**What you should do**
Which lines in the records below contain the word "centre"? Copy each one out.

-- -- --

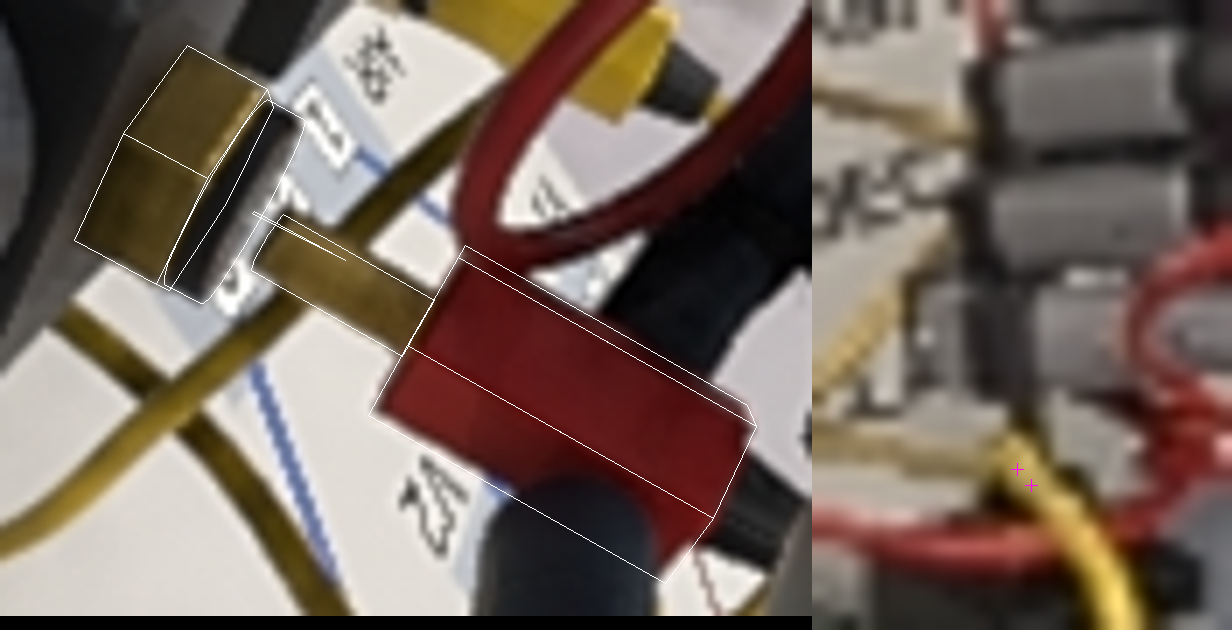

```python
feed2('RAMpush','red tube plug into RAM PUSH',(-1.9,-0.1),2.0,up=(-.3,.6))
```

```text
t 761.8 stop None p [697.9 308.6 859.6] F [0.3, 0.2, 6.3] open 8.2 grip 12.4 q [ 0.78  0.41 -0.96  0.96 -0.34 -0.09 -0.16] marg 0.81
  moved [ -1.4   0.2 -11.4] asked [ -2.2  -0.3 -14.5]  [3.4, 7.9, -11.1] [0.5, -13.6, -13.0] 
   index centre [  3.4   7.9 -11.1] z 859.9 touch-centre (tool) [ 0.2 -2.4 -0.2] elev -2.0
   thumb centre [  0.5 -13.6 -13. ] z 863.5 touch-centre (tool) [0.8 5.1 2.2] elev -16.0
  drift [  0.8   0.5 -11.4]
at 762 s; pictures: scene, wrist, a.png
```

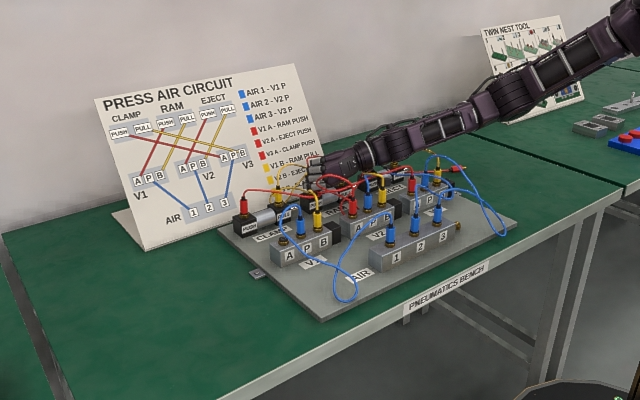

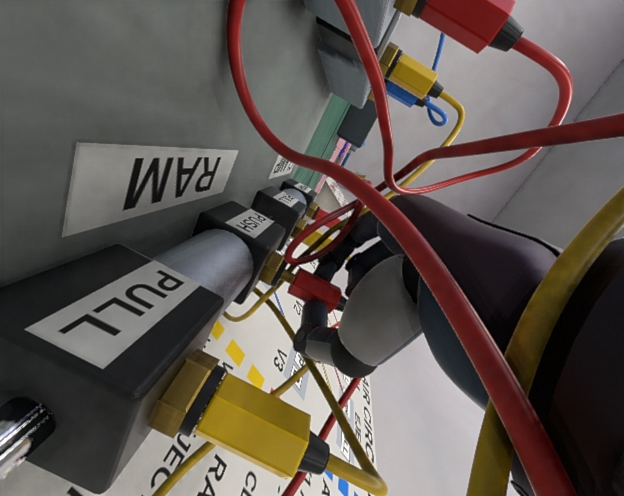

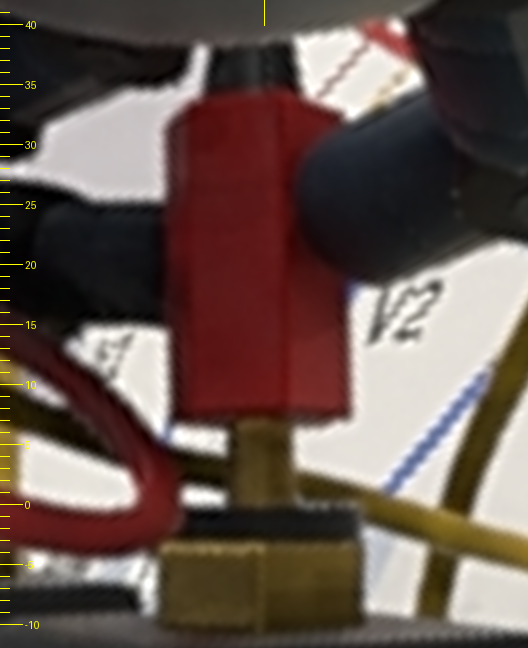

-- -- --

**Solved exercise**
   index centre [  3.4   7.9 -11.1] z 859.9 touch-centre (tool) [ 0.2 -2.4 -0.2] elev -2.0
   thumb centre [  0.5 -13.6 -13. ] z 863.5 touch-centre (tool) [0.8 5.1 2.2] elev -16.0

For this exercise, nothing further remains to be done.